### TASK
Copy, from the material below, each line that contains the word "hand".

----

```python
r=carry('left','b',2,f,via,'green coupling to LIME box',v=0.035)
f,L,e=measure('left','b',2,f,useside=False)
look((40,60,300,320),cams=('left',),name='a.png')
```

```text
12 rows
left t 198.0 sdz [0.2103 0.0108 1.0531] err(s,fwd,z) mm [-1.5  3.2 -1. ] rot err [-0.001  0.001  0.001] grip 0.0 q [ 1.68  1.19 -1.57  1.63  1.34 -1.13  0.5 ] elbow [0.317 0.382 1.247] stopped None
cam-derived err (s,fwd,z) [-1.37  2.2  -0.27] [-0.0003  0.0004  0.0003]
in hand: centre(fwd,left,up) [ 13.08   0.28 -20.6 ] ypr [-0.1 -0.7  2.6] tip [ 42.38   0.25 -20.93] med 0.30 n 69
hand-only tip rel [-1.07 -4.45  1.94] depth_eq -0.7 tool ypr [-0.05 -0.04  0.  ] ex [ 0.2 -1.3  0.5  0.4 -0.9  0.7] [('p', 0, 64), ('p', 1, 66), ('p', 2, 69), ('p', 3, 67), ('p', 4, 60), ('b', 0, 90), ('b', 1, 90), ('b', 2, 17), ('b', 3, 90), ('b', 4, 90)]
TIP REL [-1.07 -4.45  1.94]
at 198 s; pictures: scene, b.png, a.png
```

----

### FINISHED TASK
in hand: centre(fwd,left,up) [ 13.08   0.28 -20.6 ] ypr [-0.1 -0.7  2.6] tip [ 42.38   0.25 -20.93] med 0.30 n 69
hand-only tip rel [-1.07 -4.45  1.94] depth_eq -0.7 tool ypr [-0.05 -0.04  0.  ] ex [ 0.2 -1.3  0.5  0.4 -0.9  0.7] [('p', 0, 64), ('p', 1, 66), ('p', 2, 69), ('p', 3, 67), ('p', 4, 60), ('b', 0, 90), ('b', 1, 90), ('b', 2, 17), ('b', 3, 90), ('b', 4, 90)]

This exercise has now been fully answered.